There are so many questions we could explore: How does Poe rely on first person narration as a way to tell his stories? Does he shift narrative perspective to third person within stories (i.e. using both “I” and “he”) or does he mostly pick one perspective for his tales? Might Poe use prepositions to layer his writing while drawing the reader in? Or, does Poe rely on forms of contradiction signaled by the frequency of but and not to keep his readers on their toes?
For now, however, I will save such inquiries for another day. I want instead to better understand all that dark diction readers traditionally associate with Poe.
Bring on the gore!
Visualizing Poe’s Diction of Gore and Horror
I scoured Poe’s stories for the words I associate most with gore and horror in writing and film, plucking out the top 50 that screamed loudest. To my surprise, Poe employs such words with monkish restraint. Yes, night and death get used with some respectable frequency, but all the rest? Not so much:
night (92), death (85), horror (43), terror (36), dead (28), blood (27), dark (27), pain (20), darkness (18), cat (15), corpse (15), violence (14), cry (12), violently (12), violent (11), deadly (10), terrors (8), horrors (7), murder (6), torture (6), painful (5), cats (3), darkest (3), pains (3), rotted (3), scream (3), screamed (3), tortured (3), cries (2), darker (2), deaths (2), murdered (2), night’s (2), nightly (2), screams (2), suffocating (2), violate (2), violation (2), cat’s (1), corpses (1), crying (1), deaden (1), deathful (1), kill (1), killed (1), pained (1), painfully (1), screaming (1), suffocation (1), torturer (1), tortures (1), violated (1)My list of the 50 most frequently used words I associate with gore and horror in Edgar Allan Poe’s short stories.

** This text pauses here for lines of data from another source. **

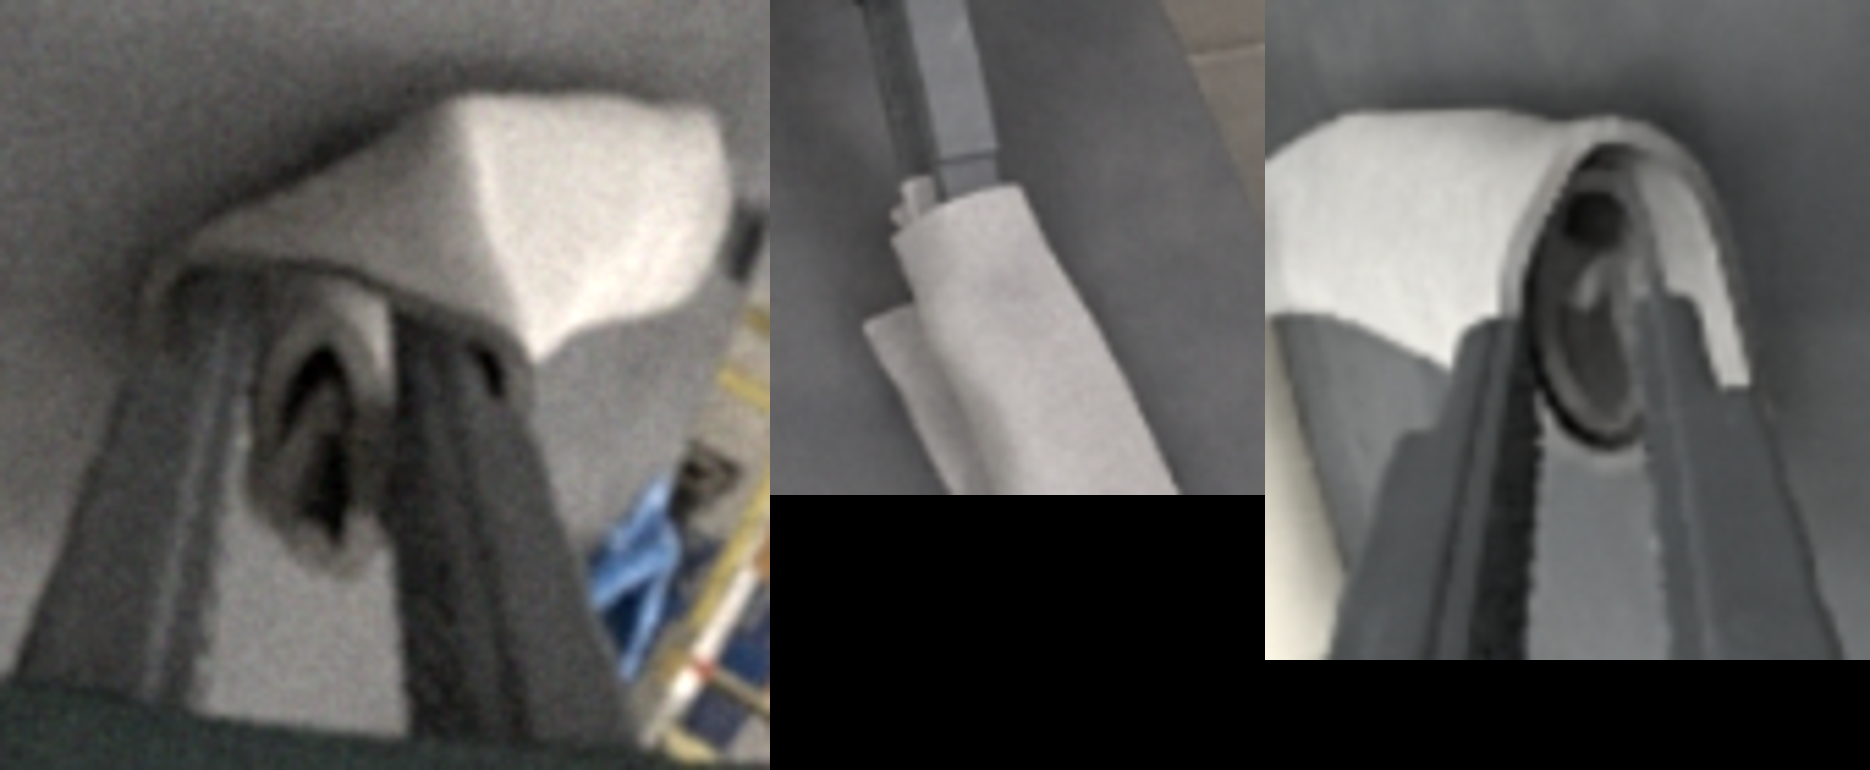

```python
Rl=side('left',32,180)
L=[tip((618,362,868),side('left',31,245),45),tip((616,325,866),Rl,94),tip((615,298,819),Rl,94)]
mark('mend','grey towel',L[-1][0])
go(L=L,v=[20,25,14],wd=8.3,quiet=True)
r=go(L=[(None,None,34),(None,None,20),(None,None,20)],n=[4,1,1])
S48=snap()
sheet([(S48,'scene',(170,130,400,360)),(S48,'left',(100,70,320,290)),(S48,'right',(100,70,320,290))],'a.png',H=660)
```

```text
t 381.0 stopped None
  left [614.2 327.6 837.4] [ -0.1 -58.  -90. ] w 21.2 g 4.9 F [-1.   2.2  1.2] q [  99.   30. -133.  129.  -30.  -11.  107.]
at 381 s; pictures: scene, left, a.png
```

Take a look for yourself. Use the interactive pie charts below to compare how frequently different horrific words appear in Poe’s short stories. You will see what I mean.
The literary data and visualizations lead me to what might be Poe’s greatest twist: If you are looking for gore, Edgar Allan Poe is not you author. When he writes, the fact is Poe doesn’t rely as heavily on shocking diction as one might expect. Instead, Poe locks the reader into the story with suspicious narrators and characters whose unsavoriness (to put it mildly) unfolds gradually and often intimately.
For example, consider this excerpt from The Telltale Heart:
“True, nervous, very, very dreadfully nervous I had been and am, but why will say that I am mad?! The disease had sharpened my senses, not destroyed, not dulled them. Above all was the sense of hearing acute.”
Or, in this line from The Pit and the Pendulum:
“And then there stole into my fancy, like a rich musical note, the thought of what sweet rest there must be in the grave.”
Poe doesn’t appear to rely too heavily on lexical shock factors as I first assumed. Most of the time, he’s just patiently telling interesting stories with characters who are in some ways as relatable (what reader can’t relate with at least some feeling of madness?) as they are darkly extraordinary and even violent.
A Take Away
So what do the data tell readers about Poe? For me, I gained a new appreciation for how Edgar Allan Poe achieves the level of suspense he does. Poe knows readers fear not for themselves when they read. Readers fear for characters with whom they empathize: not that readers must like the characters, but readers do have to encounter characters in whose postlapsarian state they feel to be fit company. Then, when Poe presents sensational words like blood or corpse or horrors before the reader’s eyes, the words’ effects are felt all the more deeply. The reader doesn’t scream. What they do is far more aesthetically powerful, and the artful result of a story masterfully woven. They care.